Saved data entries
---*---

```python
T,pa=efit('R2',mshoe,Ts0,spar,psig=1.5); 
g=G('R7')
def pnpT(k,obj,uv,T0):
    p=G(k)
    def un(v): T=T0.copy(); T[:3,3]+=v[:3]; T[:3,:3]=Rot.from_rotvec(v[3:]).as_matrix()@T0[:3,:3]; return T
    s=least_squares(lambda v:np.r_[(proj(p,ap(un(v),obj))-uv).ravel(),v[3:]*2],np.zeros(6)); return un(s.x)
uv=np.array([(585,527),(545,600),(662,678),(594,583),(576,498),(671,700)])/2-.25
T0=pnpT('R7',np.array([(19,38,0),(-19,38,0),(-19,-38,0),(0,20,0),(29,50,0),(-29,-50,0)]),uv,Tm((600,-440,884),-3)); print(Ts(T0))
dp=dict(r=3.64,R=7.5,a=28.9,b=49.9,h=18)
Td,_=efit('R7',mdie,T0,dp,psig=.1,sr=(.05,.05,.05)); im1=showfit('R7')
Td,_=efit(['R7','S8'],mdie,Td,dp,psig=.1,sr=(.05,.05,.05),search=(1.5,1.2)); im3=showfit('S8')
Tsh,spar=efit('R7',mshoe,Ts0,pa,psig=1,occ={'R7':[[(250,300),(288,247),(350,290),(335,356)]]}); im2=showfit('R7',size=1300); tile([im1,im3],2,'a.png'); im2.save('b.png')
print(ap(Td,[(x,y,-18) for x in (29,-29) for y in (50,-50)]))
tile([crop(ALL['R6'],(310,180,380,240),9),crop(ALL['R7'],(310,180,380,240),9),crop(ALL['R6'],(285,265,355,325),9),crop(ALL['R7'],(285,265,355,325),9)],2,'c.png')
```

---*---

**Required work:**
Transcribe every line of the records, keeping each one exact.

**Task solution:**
```python
T,pa=efit('R2',mshoe,Ts0,spar,psig=1.5); 
g=G('R7')
def pnpT(k,obj,uv,T0):
    p=G(k)
    def un(v): T=T0.copy(); T[:3,3]+=v[:3]; T[:3,:3]=Rot.from_rotvec(v[3:]).as_matrix()@T0[:3,:3]; return T
    s=least_squares(lambda v:np.r_[(proj(p,ap(un(v),obj))-uv).ravel(),v[3:]*2],np.zeros(6)); return un(s.x)
uv=np.array([(585,527),(545,600),(662,678),(594,583),(576,498),(671,700)])/2-.25
T0=pnpT('R7',np.array([(19,38,0),(-19,38,0),(-19,-38,0),(0,20,0),(29,50,0),(-29,-50,0)]),uv,Tm((600,-440,884),-3)); print(Ts(T0))
dp=dict(r=3.64,R=7.5,a=28.9,b=49.9,h=18)
Td,_=efit('R7',mdie,T0,dp,psig=.1,sr=(.05,.05,.05)); im1=showfit('R7')
Td,_=efit(['R7','S8'],mdie,Td,dp,psig=.1,sr=(.05,.05,.05),search=(1.5,1.2)); im3=showfit('S8')
Tsh,spar=efit('R7',mshoe,Ts0,pa,psig=1,occ={'R7':[[(250,300),(288,247),(350,290),(335,356)]]}); im2=showfit('R7',size=1300); tile([im1,im3],2,'a.png'); im2.save('b.png')
print(ap(Td,[(x,y,-18) for x in (29,-29) for y in (50,-50)]))
tile([crop(ALL['R6'],(310,180,380,240),9),crop(ALL['R7'],(310,180,380,240),9),crop(ALL['R6'],(285,265,355,325),9),crop(ALL['R7'],(285,265,355,325),9)],2,'c.png')
```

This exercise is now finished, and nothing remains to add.